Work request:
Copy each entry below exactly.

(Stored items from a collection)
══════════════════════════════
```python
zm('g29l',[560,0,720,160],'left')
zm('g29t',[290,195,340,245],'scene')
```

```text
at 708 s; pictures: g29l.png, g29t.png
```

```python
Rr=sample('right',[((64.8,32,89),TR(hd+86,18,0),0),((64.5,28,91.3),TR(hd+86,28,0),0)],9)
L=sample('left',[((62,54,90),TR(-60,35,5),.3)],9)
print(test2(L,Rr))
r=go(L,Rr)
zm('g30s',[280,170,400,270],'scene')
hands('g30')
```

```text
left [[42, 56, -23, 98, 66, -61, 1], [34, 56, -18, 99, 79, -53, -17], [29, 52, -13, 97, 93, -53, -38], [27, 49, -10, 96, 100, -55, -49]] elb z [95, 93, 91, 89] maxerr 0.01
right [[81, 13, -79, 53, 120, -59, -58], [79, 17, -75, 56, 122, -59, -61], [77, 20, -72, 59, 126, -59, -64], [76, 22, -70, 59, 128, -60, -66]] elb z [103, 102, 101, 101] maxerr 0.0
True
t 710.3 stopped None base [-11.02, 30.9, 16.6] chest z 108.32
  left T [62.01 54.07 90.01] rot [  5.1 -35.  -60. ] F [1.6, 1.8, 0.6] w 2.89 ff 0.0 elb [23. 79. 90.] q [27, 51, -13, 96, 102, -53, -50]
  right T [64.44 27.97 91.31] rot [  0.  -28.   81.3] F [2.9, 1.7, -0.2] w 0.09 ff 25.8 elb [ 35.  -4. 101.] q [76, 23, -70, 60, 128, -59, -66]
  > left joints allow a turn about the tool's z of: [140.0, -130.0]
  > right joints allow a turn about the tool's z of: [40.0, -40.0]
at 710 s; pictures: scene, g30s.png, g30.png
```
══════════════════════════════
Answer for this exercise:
```python
zm('g29l',[560,0,720,160],'left')
zm('g29t',[290,195,340,245],'scene')
```

```text
at 708 s; pictures: g29l.png, g29t.png
```

```python
Rr=sample('right',[((64.8,32,89),TR(hd+86,18,0),0),((64.5,28,91.3),TR(hd+86,28,0),0)],9)
L=sample('left',[((62,54,90),TR(-60,35,5),.3)],9)
print(test2(L,Rr))
r=go(L,Rr)
zm('g30s',[280,170,400,270],'scene')
hands('g30')
```

```text
left [[42, 56, -23, 98, 66, -61, 1], [34, 56, -18, 99, 79, -53, -17], [29, 52, -13, 97, 93, -53, -38], [27, 49, -10, 96, 100, -55, -49]] elb z [95, 93, 91, 89] maxerr 0.01
right [[81, 13, -79, 53, 120, -59, -58], [79, 17, -75, 56, 122, -59, -61], [77, 20, -72, 59, 126, -59, -64], [76, 22, -70, 59, 128, -60, -66]] elb z [103, 102, 101, 101] maxerr 0.0
True
t 710.3 stopped None base [-11.02, 30.9, 16.6] chest z 108.32
  left T [62.01 54.07 90.01] rot [  5.1 -35.  -60. ] F [1.6, 1.8, 0.6] w 2.89 ff 0.0 elb [23. 79. 90.] q [27, 51, -13, 96, 102, -53, -50]
  right T [64.44 27.97 91.31] rot [  0.  -28.   81.3] F [2.9, 1.7, -0.2] w 0.09 ff 25.8 elb [ 35.  -4. 101.] q [76, 23, -70, 60, 128, -59, -66]
  > left joints allow a turn about the tool's z of: [140.0, -130.0]
  > right joints allow a turn about the tool's z of: [40.0, -40.0]
at 710 s; pictures: scene, g30s.png, g30.png
```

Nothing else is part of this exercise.